I’ve come across something in C++/CLI that goes against what I thought I knew:
Usually, if you pass an object into a function, you’d use a dot to access its methods (this also works for ref classes, with some extra constructors):
value class Value {
void Print() { Console::WriteLine("Value"); }
};
void f(Value v) {
v.Print();
}
Also usually, passing an object via an interface into a function forces you to put a ^ on the argument, and use -> in the method call:
interface class Base {
void Print();
};
void f(Base ^b) {
b->Print();
}
However, if you make f generic, with a constraint based on an interface, the compiler insists that you use ->, but also insists you don’t use ^ in the arguments list:
interface class Base {
void Print();
};
generic <class T> where T : Base
void f(T t) {
t->Print();
}
Up to now, I believed that referencing objects directly always uses . and referencing them through their handles always uses ->. This appears to reference an object directly using a -> – what am I getting wrong?

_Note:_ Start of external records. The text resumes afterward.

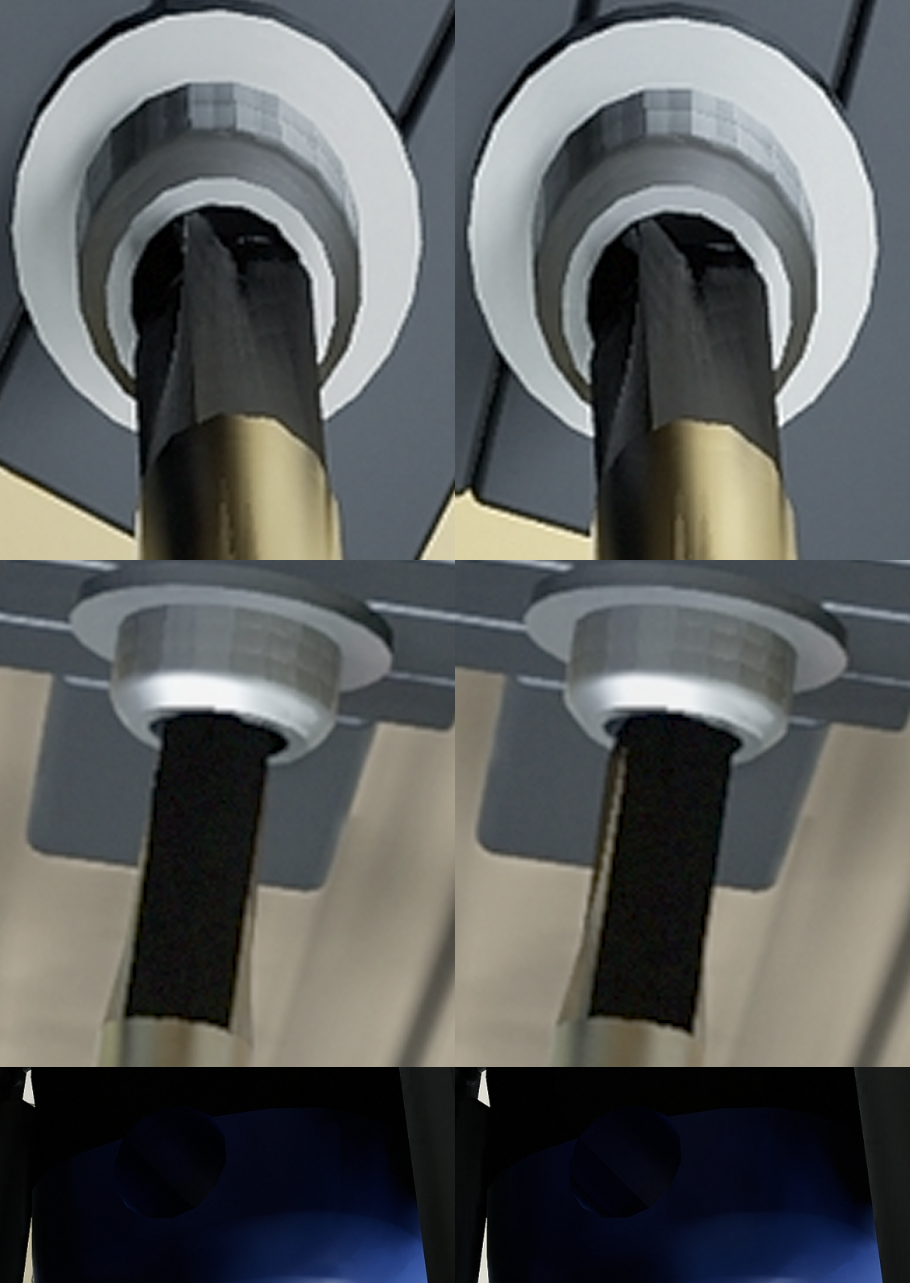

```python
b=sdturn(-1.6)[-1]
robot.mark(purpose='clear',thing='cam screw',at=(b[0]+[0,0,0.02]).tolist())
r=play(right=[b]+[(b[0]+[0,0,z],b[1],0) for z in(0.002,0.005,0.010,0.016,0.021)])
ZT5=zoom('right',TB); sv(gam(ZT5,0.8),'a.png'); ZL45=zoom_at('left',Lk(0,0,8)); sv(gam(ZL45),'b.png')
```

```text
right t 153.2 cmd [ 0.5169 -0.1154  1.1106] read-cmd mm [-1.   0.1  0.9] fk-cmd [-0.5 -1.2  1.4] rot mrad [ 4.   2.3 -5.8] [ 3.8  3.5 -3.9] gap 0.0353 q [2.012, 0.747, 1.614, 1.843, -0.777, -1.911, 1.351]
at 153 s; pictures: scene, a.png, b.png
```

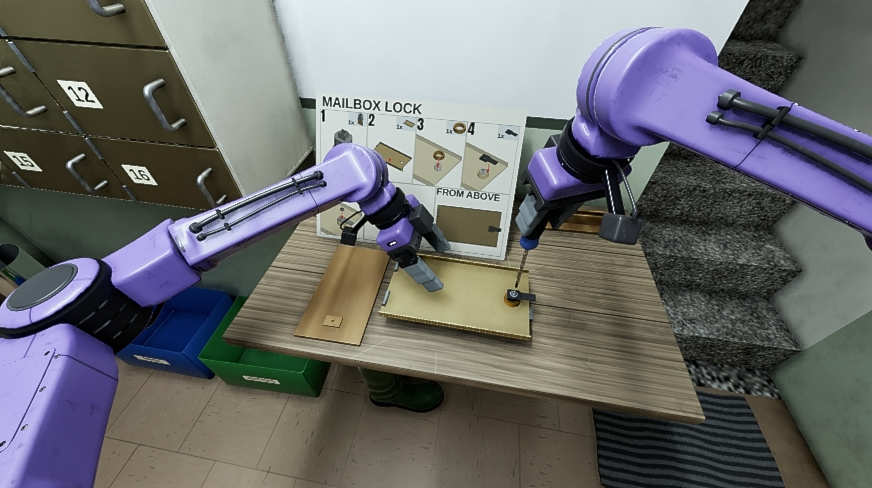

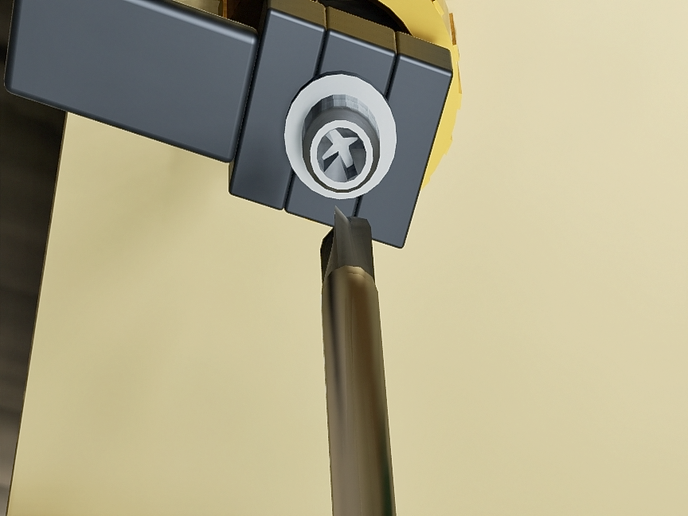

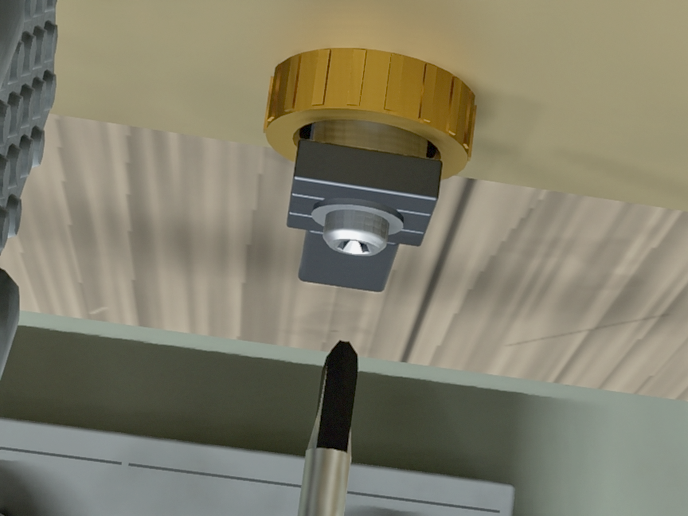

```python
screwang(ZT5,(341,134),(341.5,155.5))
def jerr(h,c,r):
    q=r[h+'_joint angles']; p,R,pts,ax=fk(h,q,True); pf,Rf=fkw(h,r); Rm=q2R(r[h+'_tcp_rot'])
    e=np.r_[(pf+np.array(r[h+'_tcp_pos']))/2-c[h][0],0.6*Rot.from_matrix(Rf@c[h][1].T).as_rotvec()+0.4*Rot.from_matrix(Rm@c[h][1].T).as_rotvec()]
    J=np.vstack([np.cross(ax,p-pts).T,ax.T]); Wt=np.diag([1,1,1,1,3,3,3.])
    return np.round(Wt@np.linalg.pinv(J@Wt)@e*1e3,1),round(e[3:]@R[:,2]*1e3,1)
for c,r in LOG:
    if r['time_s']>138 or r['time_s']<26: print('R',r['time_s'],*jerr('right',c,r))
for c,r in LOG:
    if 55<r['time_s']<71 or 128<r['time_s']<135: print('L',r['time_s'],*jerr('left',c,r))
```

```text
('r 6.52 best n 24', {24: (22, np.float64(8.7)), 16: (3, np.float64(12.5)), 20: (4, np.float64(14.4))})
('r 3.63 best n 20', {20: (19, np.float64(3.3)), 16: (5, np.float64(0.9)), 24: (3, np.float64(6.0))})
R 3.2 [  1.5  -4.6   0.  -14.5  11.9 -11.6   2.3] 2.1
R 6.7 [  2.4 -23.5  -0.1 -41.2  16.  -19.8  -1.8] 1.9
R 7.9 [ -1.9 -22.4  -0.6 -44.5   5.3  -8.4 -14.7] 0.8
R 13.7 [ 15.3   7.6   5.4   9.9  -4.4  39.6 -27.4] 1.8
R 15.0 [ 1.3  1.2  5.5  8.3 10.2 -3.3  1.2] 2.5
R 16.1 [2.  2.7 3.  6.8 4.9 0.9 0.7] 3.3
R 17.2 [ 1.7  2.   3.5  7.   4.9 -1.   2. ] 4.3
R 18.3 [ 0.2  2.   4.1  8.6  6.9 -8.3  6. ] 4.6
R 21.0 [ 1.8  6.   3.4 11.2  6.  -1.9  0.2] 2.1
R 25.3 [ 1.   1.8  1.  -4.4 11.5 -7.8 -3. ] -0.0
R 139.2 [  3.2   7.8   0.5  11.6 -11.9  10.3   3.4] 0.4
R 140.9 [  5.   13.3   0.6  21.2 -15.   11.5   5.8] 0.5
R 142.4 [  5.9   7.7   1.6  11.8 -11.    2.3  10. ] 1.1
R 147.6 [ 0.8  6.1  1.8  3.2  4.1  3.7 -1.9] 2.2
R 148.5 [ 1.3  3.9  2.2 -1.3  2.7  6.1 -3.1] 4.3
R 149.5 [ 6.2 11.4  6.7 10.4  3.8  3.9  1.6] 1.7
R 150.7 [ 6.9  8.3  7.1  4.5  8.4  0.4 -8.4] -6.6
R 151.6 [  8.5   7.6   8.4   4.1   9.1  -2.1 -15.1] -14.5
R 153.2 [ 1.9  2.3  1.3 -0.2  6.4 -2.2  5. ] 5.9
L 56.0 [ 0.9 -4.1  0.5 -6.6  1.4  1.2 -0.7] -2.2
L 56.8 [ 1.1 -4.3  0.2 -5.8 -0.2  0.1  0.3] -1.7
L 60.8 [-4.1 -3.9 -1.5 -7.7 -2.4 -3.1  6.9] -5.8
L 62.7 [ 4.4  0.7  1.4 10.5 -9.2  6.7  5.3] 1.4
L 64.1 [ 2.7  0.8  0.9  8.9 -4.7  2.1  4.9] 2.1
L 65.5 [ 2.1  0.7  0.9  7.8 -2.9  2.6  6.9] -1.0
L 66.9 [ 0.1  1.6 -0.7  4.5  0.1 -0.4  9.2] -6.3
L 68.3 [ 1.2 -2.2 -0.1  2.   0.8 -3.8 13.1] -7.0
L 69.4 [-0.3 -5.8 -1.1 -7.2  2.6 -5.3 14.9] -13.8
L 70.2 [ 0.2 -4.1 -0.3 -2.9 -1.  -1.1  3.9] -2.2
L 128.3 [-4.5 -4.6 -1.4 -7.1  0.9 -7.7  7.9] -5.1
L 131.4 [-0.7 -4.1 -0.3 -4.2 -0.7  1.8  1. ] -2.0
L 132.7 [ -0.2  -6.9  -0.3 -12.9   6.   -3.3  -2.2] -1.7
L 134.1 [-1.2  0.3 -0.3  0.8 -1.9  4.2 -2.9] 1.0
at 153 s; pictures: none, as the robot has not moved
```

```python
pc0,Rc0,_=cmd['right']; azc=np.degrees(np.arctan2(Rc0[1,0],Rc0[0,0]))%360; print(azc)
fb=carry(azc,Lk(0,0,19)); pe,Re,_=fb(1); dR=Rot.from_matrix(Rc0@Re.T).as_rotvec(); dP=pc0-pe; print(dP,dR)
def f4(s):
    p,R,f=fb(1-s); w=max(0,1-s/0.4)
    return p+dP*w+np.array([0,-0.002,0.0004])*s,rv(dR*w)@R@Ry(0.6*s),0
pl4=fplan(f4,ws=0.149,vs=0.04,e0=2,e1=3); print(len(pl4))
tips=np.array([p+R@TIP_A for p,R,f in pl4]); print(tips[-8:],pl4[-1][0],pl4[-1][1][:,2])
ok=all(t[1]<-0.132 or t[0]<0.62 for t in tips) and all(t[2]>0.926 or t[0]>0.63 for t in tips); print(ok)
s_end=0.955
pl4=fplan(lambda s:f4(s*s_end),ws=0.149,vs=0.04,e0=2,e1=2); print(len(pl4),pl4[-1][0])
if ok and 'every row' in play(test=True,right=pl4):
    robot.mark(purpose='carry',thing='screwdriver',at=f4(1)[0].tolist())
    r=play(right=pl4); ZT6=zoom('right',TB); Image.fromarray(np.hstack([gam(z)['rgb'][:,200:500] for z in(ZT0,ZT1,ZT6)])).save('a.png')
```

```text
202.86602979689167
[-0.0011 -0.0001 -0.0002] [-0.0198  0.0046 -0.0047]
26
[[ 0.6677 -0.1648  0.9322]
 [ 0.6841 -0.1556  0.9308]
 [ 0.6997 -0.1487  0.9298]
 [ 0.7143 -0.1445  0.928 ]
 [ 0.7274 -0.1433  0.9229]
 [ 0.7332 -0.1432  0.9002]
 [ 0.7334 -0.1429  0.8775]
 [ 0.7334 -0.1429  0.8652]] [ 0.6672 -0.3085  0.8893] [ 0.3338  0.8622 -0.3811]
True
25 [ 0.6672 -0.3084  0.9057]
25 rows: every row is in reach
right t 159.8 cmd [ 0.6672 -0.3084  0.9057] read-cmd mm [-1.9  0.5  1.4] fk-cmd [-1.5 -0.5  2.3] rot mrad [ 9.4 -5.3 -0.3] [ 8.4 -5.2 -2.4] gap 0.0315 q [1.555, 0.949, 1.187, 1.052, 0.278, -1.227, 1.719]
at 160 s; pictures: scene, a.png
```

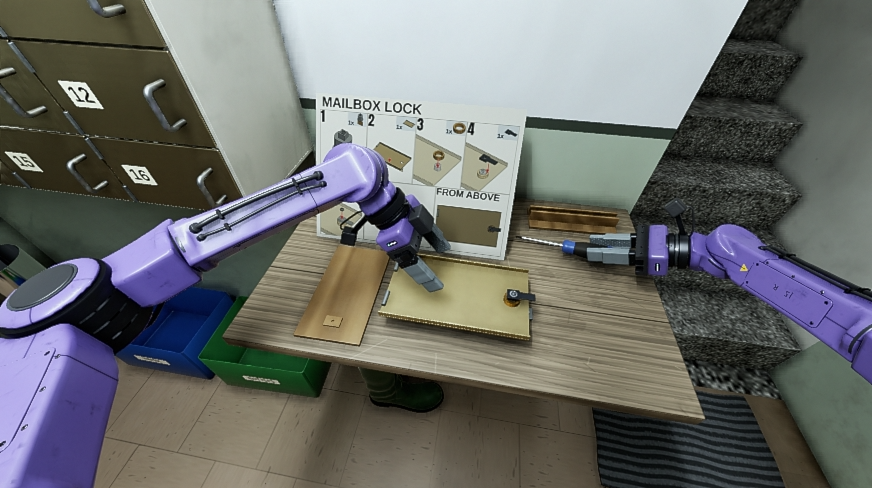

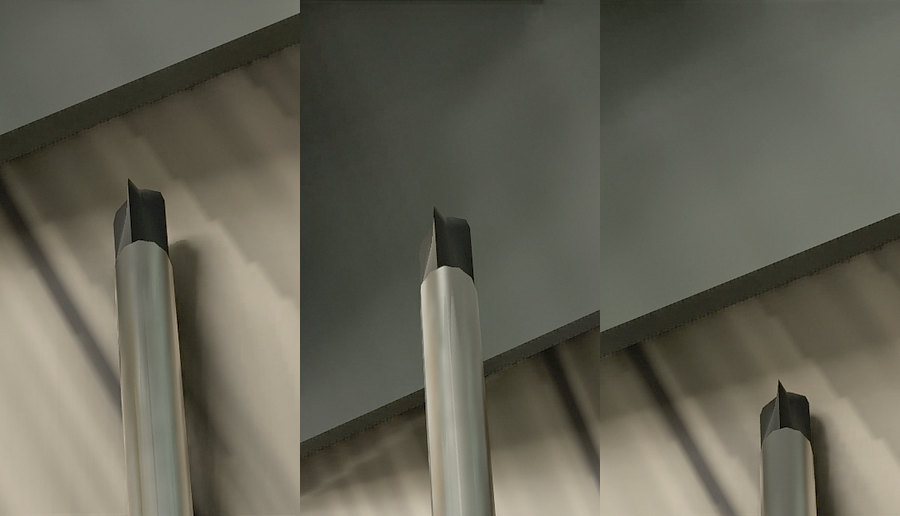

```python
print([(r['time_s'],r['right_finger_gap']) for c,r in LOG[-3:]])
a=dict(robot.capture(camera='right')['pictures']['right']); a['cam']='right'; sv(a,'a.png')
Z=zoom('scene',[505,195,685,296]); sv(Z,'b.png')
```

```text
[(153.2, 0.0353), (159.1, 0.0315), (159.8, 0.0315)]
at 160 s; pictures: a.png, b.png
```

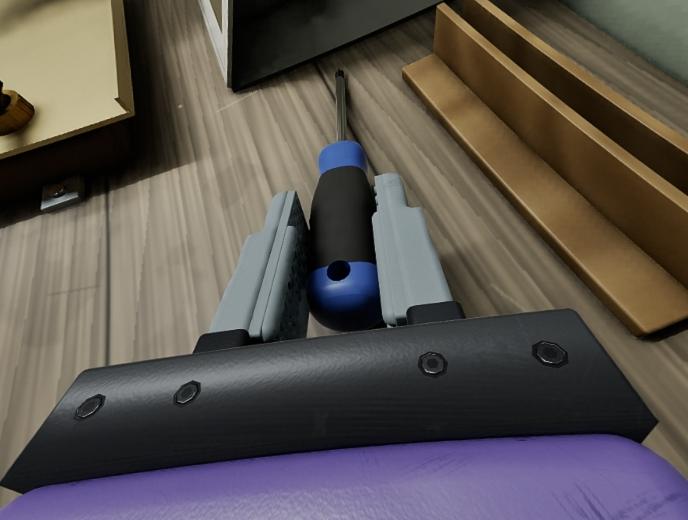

They tried to make the C++/CLI syntax equivalent to C++ syntax but that wasn’t particularly successful. The rule is that you use
.to access a member of a value type,->to a access a member of a reference type.Complication number one is stack semantics. You can drop the hat to declare a local variable of a reference type. Which then automatically gets disposed at the end of the scope block, the compiler automatically generates a destructor call. An attempt to make managed types behave similar to C++ types and rescue the RAII pattern.
Complication number two is that the compiler permits using the hat on a variable of a value type. Which is 99% of the type a mistake, particularly nasty because that’s very expensive at runtime since the value gets boxed.
Generics made it ultimately ambiguous, the type parameter can be either a value type or a reference type. Which will make the concrete type either a value or a reference type, that isn’t sorted out until runtime. Note that this is permitted in your example, a value type may implement an interface. The rule then is that you always write the code without hats on the variables of the type parameter, treating them as through they are value types. But dereference those variables as though they were reference type references, using the arrow. Yes, very confusing.